Plague comes to us from Asia, and for two thousand years all the plagues which have appeared in Europe have been transmitted by the communication of Saracens, Arabs, Moors, or Turks with us, and all plagues here have had no other source.
The Turks seek out the plague in Mecca in their caravans and pilgrimages; they bring it from Egypt also with corrupted grains; and finally it is preserved among them by their strange way of thinking about predestination: persuaded that they cannot escape the order of the Almighty concerning their fate, they take no precautions to prevent the advance of the plague and protect themselves from it; thus they communicate it to their neighbors.
There are four recognized kinds of plagues . First, the bubonic plague , where buboes appear in the armpits and in the groin, or other eruptions over the whole body, like blisters.
Second, the English sweating sickness, sudor anglicus , in which the victim perishes by sweats the first, second, or third day, without buboes or blisters.
The third is without buboes or blisters, but it is accompanied by gangrenous deposits that attack the feet, the hands, and above all the external reproductive parts of men, so that those members detach themselves unaided from the bodies of the infected.

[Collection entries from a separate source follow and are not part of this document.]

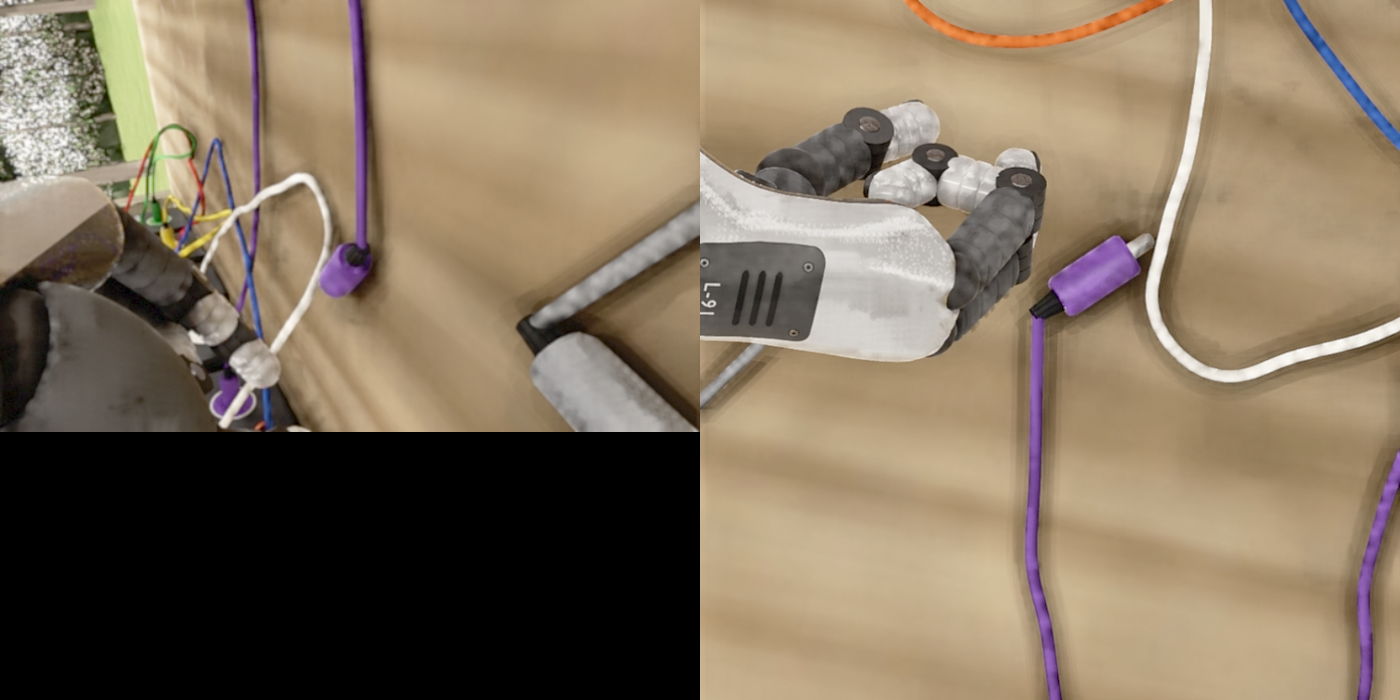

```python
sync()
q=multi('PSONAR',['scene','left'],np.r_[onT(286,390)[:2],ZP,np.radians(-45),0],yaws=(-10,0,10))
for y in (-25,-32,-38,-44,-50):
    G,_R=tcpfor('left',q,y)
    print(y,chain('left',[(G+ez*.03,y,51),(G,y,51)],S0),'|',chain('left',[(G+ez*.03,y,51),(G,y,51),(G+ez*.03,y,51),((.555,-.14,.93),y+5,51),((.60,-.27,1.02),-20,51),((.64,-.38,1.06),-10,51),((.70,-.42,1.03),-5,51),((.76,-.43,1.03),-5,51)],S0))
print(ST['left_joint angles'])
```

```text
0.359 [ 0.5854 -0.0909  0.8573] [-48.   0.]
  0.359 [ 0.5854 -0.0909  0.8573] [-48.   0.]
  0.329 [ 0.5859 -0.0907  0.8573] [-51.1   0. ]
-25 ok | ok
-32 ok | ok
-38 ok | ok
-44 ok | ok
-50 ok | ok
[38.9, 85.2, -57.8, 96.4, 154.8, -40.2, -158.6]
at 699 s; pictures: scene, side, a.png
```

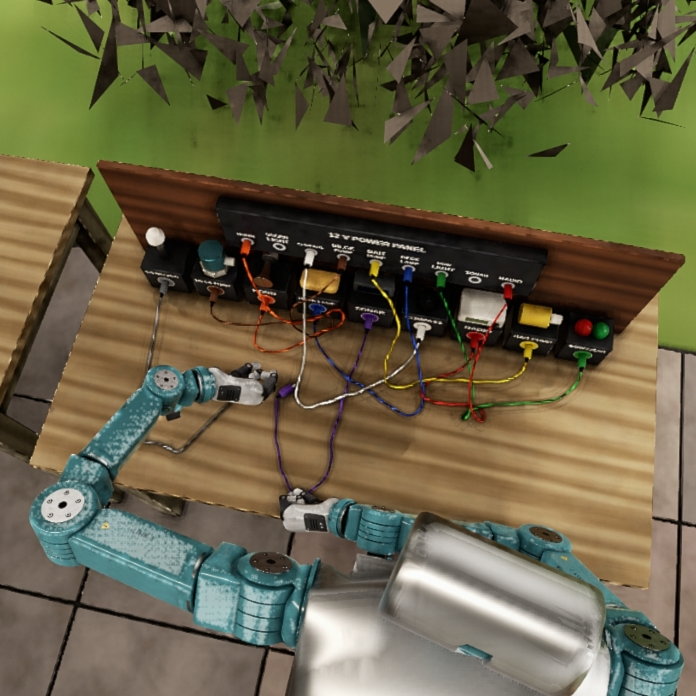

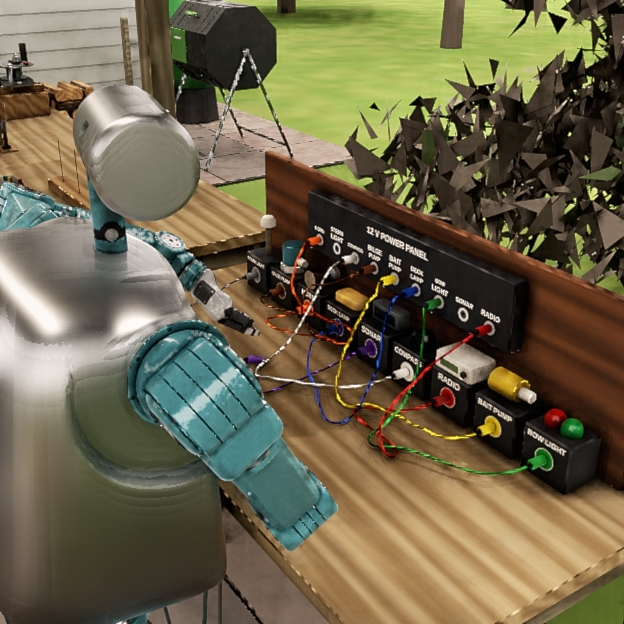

This is the plague of Athens which was described by Herodotus and later by Lucretius.
The fourth kind is the best known: it is commonly called the Siamese disease; it comes from the Orient, and we see many infected die of this plague in La Rochelle. In this kind, blood is lost through the pores of the skin as perspiration, and the sick perish.

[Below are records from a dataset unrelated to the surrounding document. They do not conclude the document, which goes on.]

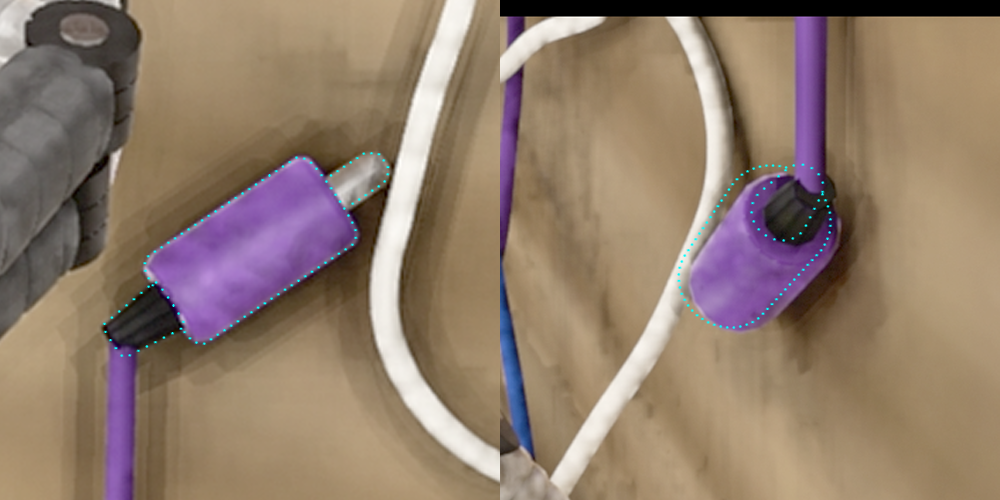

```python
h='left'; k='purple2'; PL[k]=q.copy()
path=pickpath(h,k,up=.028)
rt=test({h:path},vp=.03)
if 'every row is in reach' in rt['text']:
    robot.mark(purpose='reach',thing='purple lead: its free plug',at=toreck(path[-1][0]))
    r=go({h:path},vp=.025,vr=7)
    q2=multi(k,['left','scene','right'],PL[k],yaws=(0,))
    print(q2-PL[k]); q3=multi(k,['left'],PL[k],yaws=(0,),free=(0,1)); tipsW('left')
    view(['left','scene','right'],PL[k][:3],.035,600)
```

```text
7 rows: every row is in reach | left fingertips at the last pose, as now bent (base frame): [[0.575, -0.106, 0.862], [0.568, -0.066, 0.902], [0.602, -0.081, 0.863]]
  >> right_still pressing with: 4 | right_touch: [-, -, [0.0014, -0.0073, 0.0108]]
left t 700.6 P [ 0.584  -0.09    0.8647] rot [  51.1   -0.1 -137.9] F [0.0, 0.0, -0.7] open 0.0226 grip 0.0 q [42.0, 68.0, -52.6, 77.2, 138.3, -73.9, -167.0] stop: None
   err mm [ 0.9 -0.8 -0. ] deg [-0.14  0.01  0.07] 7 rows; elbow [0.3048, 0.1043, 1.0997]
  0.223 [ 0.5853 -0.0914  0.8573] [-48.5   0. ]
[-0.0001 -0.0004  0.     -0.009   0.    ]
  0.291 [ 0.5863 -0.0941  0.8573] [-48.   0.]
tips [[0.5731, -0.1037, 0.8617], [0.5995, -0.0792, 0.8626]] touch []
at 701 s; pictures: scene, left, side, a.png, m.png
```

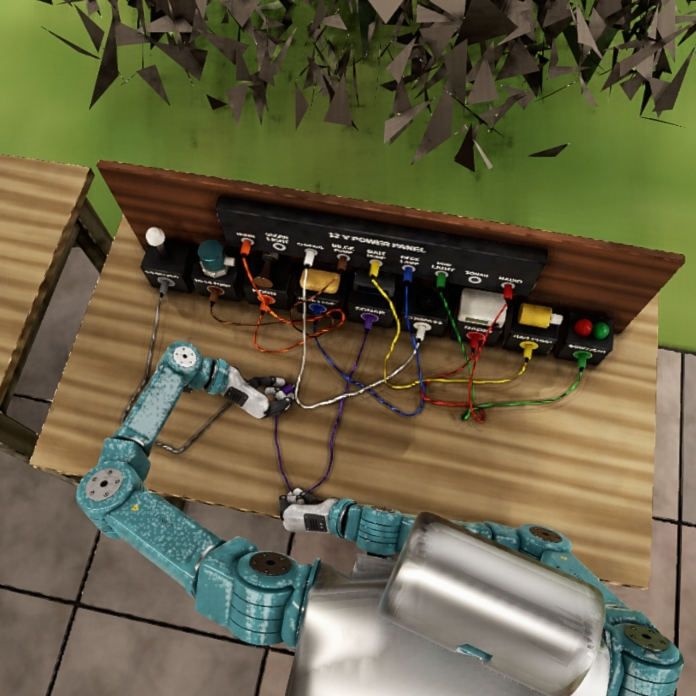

Thus plague is a particular infection that arises in warm countries, comes to us on vessels carrying merchandise infected in Turkey or in Egypt, where there is plague three or four months of the year because of the flooding of the Nile.

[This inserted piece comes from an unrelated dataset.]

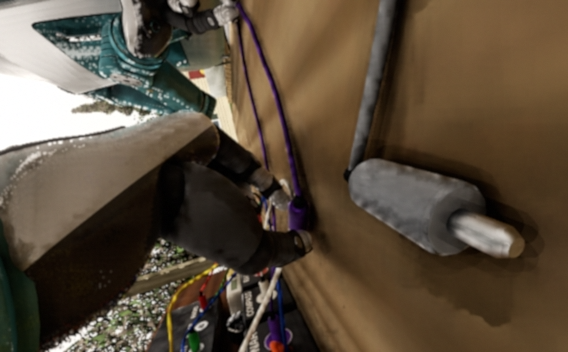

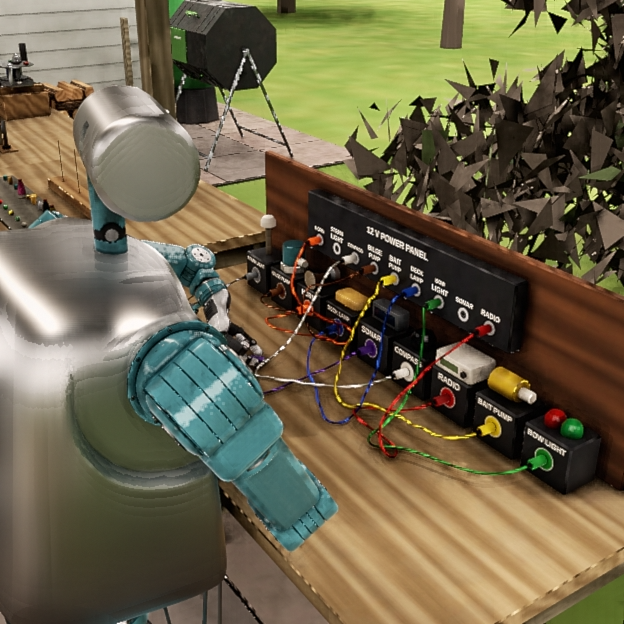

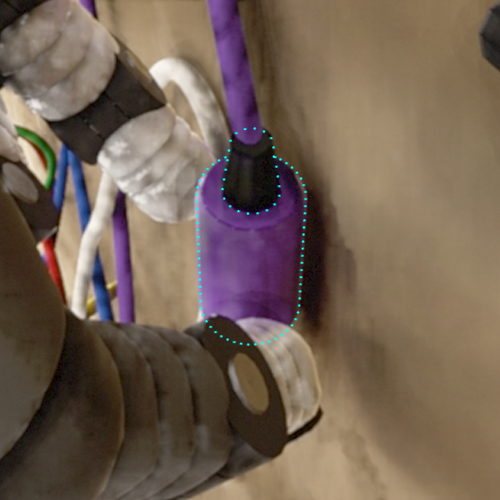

The plague -stricken, or the infected packages unloaded in our ports, cause plague and attract it to us, such as the last plague in Marseille, [2] which was occasioned by a vessel we had taken from the Turks and brought to Marseille. Or else it comes to us by communication of Germany and Hungary with the Ottoman Porte: that is how the Germans brought plague home when returning from the campaigns they had fought in Hungary against the Turks.
In this way plague begins and takes its origin in eastern countries, and we go catch it there. Plague acts on our humors, and we do not know how.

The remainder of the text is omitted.